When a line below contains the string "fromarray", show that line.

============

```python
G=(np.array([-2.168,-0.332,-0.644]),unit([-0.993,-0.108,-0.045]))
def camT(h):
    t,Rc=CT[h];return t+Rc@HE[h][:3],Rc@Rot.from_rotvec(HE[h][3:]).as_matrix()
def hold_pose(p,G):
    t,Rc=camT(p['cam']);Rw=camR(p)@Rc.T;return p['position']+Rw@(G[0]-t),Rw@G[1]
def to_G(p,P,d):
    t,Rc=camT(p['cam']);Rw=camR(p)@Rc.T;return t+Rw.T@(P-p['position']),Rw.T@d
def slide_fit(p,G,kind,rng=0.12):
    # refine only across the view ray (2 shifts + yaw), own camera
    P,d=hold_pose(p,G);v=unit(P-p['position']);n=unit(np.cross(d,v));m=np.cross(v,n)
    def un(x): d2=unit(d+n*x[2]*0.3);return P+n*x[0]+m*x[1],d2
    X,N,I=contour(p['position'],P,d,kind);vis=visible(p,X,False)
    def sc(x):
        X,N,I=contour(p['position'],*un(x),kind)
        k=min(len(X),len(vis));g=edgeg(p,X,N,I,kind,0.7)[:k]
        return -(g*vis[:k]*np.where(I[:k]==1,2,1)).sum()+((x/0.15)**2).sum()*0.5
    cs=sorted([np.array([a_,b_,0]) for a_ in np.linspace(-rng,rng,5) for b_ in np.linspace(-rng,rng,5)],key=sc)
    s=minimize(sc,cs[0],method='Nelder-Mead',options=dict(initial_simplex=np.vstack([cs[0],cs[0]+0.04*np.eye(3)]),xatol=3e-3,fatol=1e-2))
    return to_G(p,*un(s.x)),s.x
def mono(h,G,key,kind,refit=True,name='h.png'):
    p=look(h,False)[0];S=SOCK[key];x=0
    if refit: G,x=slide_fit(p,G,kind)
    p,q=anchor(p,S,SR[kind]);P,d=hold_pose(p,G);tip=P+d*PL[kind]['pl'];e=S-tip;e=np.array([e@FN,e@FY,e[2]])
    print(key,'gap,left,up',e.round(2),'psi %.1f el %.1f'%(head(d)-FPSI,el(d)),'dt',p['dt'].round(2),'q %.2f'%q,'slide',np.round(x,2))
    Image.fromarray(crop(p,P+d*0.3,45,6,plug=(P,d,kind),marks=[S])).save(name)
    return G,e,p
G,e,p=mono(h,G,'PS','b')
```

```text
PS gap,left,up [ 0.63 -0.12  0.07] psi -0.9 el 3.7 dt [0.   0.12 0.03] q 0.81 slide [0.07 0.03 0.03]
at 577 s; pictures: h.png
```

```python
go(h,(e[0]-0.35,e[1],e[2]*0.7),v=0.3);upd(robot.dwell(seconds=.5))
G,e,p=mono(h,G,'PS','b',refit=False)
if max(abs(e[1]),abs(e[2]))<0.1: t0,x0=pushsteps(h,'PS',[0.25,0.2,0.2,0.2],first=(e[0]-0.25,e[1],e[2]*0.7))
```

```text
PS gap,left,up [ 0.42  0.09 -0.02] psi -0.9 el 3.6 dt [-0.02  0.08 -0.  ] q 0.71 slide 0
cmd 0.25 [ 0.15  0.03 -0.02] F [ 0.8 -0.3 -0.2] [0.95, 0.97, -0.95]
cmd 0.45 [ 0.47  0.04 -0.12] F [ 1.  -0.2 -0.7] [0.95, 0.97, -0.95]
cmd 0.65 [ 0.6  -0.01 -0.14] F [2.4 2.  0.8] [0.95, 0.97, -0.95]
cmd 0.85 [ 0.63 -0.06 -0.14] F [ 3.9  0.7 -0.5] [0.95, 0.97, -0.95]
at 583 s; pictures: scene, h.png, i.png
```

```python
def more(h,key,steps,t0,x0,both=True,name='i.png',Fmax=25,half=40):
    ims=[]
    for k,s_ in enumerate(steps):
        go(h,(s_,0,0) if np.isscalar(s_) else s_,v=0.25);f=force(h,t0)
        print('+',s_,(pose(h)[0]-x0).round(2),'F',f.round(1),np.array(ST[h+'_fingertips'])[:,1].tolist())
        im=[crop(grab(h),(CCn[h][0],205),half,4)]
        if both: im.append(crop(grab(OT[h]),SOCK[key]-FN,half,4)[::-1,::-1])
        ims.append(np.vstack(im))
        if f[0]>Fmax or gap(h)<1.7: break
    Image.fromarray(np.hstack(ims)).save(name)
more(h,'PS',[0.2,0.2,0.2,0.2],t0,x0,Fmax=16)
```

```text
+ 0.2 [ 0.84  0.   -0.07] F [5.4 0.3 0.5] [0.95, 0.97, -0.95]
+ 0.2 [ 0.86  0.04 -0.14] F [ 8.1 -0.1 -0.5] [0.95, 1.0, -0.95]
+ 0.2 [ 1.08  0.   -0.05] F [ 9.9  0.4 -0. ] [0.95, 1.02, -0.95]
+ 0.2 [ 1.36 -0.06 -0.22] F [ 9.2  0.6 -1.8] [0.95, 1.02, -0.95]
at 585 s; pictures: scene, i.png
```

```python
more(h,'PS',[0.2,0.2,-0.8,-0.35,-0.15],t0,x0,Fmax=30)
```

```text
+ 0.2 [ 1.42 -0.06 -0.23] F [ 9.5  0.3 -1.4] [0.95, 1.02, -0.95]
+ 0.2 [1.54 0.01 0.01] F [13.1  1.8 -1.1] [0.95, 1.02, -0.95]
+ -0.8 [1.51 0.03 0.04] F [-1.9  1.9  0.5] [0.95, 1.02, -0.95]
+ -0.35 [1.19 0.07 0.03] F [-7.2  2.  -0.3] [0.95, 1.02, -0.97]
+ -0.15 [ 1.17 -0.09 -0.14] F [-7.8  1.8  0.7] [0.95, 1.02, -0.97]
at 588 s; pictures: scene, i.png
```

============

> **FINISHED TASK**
    Image.fromarray(crop(p,P+d*0.3,45,6,plug=(P,d,kind),marks=[S])).save(name)
    Image.fromarray(np.hstack(ims)).save(name)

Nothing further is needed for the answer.